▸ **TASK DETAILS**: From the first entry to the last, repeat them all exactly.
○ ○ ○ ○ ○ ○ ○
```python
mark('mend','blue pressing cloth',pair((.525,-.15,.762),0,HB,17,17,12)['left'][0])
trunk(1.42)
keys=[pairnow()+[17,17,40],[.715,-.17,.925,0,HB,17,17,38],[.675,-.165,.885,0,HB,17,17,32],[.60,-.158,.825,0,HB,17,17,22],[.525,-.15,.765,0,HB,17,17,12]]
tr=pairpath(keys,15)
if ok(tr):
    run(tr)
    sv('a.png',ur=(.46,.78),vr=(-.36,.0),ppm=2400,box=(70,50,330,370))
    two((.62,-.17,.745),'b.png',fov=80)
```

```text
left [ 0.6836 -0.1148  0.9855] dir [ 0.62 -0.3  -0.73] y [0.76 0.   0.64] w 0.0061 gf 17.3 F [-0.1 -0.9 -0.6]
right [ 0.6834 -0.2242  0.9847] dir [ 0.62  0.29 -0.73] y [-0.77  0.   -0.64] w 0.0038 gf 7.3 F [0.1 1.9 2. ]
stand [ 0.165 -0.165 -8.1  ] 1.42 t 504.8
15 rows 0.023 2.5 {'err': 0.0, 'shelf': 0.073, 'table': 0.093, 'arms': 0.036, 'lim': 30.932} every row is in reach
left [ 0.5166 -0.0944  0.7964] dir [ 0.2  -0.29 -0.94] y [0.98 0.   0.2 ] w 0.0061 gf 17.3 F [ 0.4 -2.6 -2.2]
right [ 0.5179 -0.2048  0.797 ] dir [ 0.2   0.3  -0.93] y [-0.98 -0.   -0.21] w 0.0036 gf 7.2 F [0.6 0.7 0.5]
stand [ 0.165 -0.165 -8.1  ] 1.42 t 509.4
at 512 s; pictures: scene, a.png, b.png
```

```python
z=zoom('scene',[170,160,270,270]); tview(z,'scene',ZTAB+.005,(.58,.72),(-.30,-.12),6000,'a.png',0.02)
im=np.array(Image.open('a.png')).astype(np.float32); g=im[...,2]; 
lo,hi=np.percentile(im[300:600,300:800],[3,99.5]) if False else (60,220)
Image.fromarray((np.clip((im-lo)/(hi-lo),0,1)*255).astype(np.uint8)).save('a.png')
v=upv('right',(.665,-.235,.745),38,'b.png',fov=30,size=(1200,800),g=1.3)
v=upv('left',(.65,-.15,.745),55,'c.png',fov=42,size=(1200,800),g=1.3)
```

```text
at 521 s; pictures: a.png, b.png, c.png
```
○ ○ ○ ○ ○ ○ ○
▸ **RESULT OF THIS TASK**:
```python
mark('mend','blue pressing cloth',pair((.525,-.15,.762),0,HB,17,17,12)['left'][0])
trunk(1.42)
keys=[pairnow()+[17,17,40],[.715,-.17,.925,0,HB,17,17,38],[.675,-.165,.885,0,HB,17,17,32],[.60,-.158,.825,0,HB,17,17,22],[.525,-.15,.765,0,HB,17,17,12]]
tr=pairpath(keys,15)
if ok(tr):
    run(tr)
    sv('a.png',ur=(.46,.78),vr=(-.36,.0),ppm=2400,box=(70,50,330,370))
    two((.62,-.17,.745),'b.png',fov=80)
```

```text
left [ 0.6836 -0.1148  0.9855] dir [ 0.62 -0.3  -0.73] y [0.76 0.   0.64] w 0.0061 gf 17.3 F [-0.1 -0.9 -0.6]
right [ 0.6834 -0.2242  0.9847] dir [ 0.62  0.29 -0.73] y [-0.77  0.   -0.64] w 0.0038 gf 7.3 F [0.1 1.9 2. ]
stand [ 0.165 -0.165 -8.1  ] 1.42 t 504.8
15 rows 0.023 2.5 {'err': 0.0, 'shelf': 0.073, 'table': 0.093, 'arms': 0.036, 'lim': 30.932} every row is in reach
left [ 0.5166 -0.0944  0.7964] dir [ 0.2  -0.29 -0.94] y [0.98 0.   0.2 ] w 0.0061 gf 17.3 F [ 0.4 -2.6 -2.2]
right [ 0.5179 -0.2048  0.797 ] dir [ 0.2   0.3  -0.93] y [-0.98 -0.   -0.21] w 0.0036 gf 7.2 F [0.6 0.7 0.5]
stand [ 0.165 -0.165 -8.1  ] 1.42 t 509.4
at 512 s; pictures: scene, a.png, b.png
```

```python
z=zoom('scene',[170,160,270,270]); tview(z,'scene',ZTAB+.005,(.58,.72),(-.30,-.12),6000,'a.png',0.02)
im=np.array(Image.open('a.png')).astype(np.float32); g=im[...,2]; 
lo,hi=np.percentile(im[300:600,300:800],[3,99.5]) if False else (60,220)
Image.fromarray((np.clip((im-lo)/(hi-lo),0,1)*255).astype(np.uint8)).save('a.png')
v=upv('right',(.665,-.235,.745),38,'b.png',fov=30,size=(1200,800),g=1.3)
v=upv('left',(.65,-.15,.745),55,'c.png',fov=42,size=(1200,800),g=1.3)
```

```text
at 521 s; pictures: a.png, b.png, c.png
```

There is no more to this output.